Heidi Waterhouse — New Sheriff in Town: Bringing documentation out of chaos

@wiredferret

  • I’m Better and cheaper than your developers.
  • All docs are equivalent to code, so should be treated as code.
  • Use bug tracking for documentation.
  • Know your users: different docs for different audience.
  • Deputize vigilantes!
  • Build infrastructure: templates, structure.
  • Be sure docs are seen as integral part of the product: go to team meetings, etc.
  • Plats for docs: Use, Configure, Customize, Fix, Reference — basically classes of docs.

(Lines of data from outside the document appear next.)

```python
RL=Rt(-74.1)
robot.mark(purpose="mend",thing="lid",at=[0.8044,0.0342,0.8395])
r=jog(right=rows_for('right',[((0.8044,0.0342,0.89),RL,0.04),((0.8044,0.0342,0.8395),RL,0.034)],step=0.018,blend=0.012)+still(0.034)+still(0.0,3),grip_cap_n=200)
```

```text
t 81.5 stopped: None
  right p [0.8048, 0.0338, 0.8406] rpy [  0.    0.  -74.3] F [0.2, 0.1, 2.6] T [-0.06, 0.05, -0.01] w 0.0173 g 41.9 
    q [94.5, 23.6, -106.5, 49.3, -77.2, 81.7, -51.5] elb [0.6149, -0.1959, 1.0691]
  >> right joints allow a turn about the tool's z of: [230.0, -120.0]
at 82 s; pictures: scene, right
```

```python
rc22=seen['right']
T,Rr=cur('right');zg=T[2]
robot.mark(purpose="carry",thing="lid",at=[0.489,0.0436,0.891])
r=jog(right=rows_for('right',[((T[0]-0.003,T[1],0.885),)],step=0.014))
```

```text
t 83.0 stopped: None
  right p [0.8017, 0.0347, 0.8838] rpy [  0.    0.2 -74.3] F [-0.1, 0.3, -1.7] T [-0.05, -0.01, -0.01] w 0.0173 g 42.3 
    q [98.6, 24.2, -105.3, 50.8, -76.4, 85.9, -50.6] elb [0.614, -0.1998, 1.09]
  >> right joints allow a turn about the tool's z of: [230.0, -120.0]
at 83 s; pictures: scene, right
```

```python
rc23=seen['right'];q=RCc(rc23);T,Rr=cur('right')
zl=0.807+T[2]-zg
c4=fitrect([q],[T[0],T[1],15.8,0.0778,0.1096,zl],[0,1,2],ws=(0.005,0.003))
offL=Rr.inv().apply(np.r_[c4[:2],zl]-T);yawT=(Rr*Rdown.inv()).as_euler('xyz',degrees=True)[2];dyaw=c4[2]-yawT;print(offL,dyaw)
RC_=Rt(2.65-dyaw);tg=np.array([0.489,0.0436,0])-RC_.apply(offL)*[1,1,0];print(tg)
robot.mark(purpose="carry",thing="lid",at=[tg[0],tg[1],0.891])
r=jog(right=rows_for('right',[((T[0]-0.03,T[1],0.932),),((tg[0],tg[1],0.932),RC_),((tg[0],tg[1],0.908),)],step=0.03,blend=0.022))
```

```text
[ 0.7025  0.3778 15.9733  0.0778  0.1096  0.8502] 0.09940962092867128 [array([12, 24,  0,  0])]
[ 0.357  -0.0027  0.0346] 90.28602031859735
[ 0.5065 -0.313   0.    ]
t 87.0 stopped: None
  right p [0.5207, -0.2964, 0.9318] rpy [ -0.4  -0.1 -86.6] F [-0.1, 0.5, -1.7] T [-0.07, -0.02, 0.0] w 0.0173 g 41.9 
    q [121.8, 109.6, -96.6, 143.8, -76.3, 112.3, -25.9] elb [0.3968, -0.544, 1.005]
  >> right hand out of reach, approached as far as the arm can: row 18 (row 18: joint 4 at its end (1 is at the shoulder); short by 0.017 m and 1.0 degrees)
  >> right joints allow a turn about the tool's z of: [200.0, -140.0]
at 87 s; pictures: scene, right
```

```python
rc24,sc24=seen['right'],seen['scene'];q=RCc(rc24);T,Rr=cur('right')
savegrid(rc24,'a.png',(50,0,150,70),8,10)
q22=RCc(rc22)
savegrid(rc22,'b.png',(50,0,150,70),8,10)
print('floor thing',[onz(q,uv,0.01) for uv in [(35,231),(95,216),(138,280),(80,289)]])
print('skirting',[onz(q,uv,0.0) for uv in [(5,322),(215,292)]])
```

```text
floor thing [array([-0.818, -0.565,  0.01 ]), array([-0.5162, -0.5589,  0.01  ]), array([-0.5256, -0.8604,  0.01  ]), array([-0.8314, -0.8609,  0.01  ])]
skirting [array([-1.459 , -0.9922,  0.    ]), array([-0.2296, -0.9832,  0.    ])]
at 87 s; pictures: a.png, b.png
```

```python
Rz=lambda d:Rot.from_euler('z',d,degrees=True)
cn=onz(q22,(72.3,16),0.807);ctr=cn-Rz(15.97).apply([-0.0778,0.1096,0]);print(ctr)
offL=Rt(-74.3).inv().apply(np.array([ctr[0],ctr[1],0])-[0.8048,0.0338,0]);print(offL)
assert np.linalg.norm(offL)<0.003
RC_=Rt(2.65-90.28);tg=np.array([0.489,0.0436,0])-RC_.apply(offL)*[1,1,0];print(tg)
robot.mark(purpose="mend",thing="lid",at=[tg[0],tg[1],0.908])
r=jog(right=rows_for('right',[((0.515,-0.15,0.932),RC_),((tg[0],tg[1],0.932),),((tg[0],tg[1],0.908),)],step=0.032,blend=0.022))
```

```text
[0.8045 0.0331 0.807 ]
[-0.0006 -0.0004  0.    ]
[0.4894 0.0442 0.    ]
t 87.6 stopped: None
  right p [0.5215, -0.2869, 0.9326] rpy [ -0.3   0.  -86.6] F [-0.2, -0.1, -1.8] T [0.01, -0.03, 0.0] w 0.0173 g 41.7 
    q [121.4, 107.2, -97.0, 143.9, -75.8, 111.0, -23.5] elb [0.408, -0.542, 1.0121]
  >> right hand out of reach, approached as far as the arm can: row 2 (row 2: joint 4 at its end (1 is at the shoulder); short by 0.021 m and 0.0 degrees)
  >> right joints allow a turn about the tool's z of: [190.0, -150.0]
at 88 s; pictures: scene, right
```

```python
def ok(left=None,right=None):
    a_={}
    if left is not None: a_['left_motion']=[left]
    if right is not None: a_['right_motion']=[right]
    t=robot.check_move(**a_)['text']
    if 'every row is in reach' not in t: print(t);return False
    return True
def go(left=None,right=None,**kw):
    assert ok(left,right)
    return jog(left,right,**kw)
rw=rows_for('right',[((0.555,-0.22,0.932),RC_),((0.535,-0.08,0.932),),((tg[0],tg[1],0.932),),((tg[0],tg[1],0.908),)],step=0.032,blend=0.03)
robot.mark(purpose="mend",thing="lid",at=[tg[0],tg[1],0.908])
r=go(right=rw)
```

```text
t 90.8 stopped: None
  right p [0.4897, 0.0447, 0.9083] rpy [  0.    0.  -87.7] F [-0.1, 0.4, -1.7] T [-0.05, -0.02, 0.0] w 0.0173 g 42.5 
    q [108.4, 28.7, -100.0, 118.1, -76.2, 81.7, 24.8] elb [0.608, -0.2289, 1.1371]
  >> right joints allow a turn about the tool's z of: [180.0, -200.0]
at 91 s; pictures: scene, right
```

Amalia Hawkins — Ignorance Is Strength: Writing Documentation By Learning As You Go

@starsseldomseen

  • Best TAs are the Bs and Cs, the ones who struggled with the material, not the A-students.
  • Figuring out 1.4 MLOC — Code will give you what and how, but not the why (the context).
  • Not having docs -> talking to engineers to get the context doesn’t scale.
  • Writing anything, even if it’s wrong, as first draft is better than having nothing — others will start improving it.
  • Ignorance is strength.

Mo Nishiyama — Did It In Minutes: The Art of Documenting Meeting Notes

@synthcat

Nina Vyedin — Hacking the English Language

@misskallisto

  • Under pressure — the worst place to be is at staring at the empty doc.
  • Don’t start with a blank page — start with the Hello, Doc!
  • Documentation Spec: Questions to ask to understand the project.
  • Docs Design Patterns
  • Start with the Architecture, then create the outline.
  • Error/Avoid/Use Instead patterns.
  • Edit for structure and flow, not just for English.
  • Editing: prove structure, improve reliability and reduce complexity without changing the its purpose.
  • Don’t just edit, refactor!
  • Peer edits

Alex Gaynor — Documenting Domain Specific Knowledge

@alex_gaynor

  • Created Django — strong culture of documentation,
  • Tutorials for new users.
  • Know your users.
  • Know your domain — for Django it’s web so assume they know that already.
  • Focus on your users in known domain.
  • Domain: user new to your subject but expert with everything else.
  • Straight line docs (optional stuff can be a link).
  • Don’t use jargon.
  • Enable use cases.
  • Composition is great (smaller pieces — divide and concur) but make sure you connect the dots for the user.
  • Get someone to test your docs.
  • Give users early wins.

Geoffrey Grosenbach — Graphical Explanations

@topfunky

Matthew Lyon — Minimum Viable Documentation

@mattly

  • Build as little as possible.
  • Minimal cross Viable, there’s a very small Feasible intersection.
  • Minimal Viable Docs: empathy is the key. Get in the head of the users — not a skill of most engineers.
  • Dungeons & Dragons: a useful role-playing tool.
  • HOWTOs are the biggest bang for the buck. From zero to hero.
  • UX debt — use HOWTOs to keep a handle on it.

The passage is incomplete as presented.